I picked up a box on Tuesday, and a survey of the box’s contents had me feeling optimistic. The little guys are stunners: to start with, they’re irregularly shaped, which is a good thing in the nugget world, where a natural profile indicates they didn’t get cut out of a slab of meat amalgam with a nugget-shaped cookie cutter.

The breading is promisingly craggy, with jagged edges of golden brown breading (yes, the color is lovely, too!) for days. Popeyes says it uses the same buttermilk batter it does on the famed sandwich, which is another reason to get excited. And if you tear one open, the flesh is reassuringly birdlike — no McChicken paste here.
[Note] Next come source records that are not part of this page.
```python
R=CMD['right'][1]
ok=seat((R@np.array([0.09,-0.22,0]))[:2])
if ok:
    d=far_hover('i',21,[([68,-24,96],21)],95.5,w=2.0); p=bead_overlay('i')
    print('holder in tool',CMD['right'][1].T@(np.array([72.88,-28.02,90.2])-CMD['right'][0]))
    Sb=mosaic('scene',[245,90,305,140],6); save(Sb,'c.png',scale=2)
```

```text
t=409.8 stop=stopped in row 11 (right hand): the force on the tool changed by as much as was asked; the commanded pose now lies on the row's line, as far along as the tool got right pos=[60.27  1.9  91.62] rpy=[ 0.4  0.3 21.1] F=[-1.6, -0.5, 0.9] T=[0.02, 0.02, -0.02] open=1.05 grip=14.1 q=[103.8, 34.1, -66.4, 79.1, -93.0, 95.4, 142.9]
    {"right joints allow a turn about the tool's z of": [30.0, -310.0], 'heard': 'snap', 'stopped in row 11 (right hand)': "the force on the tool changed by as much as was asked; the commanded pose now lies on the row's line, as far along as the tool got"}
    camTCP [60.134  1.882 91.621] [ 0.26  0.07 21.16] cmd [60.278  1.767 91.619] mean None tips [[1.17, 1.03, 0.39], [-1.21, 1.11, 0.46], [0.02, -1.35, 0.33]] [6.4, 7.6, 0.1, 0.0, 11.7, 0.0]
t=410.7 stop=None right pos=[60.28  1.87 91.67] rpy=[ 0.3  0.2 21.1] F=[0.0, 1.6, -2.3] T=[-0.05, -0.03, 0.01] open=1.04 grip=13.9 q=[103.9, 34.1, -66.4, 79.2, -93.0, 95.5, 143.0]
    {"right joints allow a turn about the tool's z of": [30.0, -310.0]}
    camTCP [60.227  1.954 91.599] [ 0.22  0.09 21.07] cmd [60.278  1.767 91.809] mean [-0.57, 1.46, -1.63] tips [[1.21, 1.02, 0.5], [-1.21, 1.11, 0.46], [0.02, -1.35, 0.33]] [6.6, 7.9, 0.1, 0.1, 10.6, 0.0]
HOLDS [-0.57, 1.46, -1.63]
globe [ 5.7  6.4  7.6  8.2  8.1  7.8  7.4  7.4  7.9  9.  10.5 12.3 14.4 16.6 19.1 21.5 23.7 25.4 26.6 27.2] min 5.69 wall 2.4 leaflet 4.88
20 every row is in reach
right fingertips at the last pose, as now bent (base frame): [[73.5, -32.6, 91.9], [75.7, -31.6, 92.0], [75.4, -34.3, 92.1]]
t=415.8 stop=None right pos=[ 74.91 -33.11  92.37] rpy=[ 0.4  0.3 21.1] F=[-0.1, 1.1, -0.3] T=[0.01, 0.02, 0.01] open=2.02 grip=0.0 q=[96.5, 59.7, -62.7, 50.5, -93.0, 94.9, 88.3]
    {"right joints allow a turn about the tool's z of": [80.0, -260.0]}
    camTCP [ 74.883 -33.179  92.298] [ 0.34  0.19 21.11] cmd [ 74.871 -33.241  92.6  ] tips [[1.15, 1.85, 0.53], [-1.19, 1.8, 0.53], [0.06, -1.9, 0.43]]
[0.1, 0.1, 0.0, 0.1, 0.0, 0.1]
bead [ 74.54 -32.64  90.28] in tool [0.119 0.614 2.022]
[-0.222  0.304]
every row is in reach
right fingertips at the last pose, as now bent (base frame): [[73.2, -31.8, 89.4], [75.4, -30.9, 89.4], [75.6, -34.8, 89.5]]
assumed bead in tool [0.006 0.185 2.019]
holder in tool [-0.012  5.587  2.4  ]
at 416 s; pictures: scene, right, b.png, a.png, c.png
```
But a bite in, I’m disappointed and a little bewildered.

Where, in the name of all things feathery, is the flavor?

There’s a decent level of salt happening, and the anticipated crunch definitely delivers. But beyond that, there’s just no seasoning in that beautiful breading. The visuals confirm it — no flecks of pepper, no trace of paprika. This bland bird badly needs a bath in one of the many sauces Popeyes offers. But which one? The chain offers a large array, and so I ordered the entire range of little tubs and got to dunking.

There are a few hits here. Bayou Buffalo is a vinegary, classic-style dupe of the beloved Frank’s. Blackened Ranch is a slightly spicy twist on the ubiquitous creamy dressing. A friend really digs the Sweet Heat, which balances notes of honey and hot sauce, though I find it leans a tad sugary. The top dip by my lights is the Mardi Gras Mustard, which boasts the grainy Creole condiment and lends a complex tang to the equation.

Thus dressed up, our new nugget friends are looking a whole lot better. But sorry, Popeyes, this is no spicy sando-level phenomenon.

Sure, they’re an improvement over the chain’s floppy and unwieldy tenders. And it practically goes without saying that these are far superior to the classic of the genre, the McNugget, which ignited our collective mania for bits of fried bird way back in 1983. (Though the mooshed-up texture of the Golden Arches’ offering is often made up for by our nostalgia for the stuff of childhood Happy Meals.)

Of course, it would be difficult to replicate the success of the Popeyes spicy chicken sandwich, which nailed a complex layering of texture — the crunchy patty and pillowy bun — and flavor (the slow burn of that sauce!). Nuggets are by nature a simpler bird.

Popeyes’s marketing campaign around the nuggets was bold, with advertisements proposing to its rival fast-food chains an end to the Chicken Wars that its sandwich ignited. The stunts included donations of its competitors’ nuggets to a food bank, and the chain offered the assurance that “we come in piece” (get it?).

Despite the company’s Kumbaya-esque entreaty, the Chicken Wars are still raging out there, and a decent nugget that needs a sauce dip just isn’t enough firepower to demand a truce.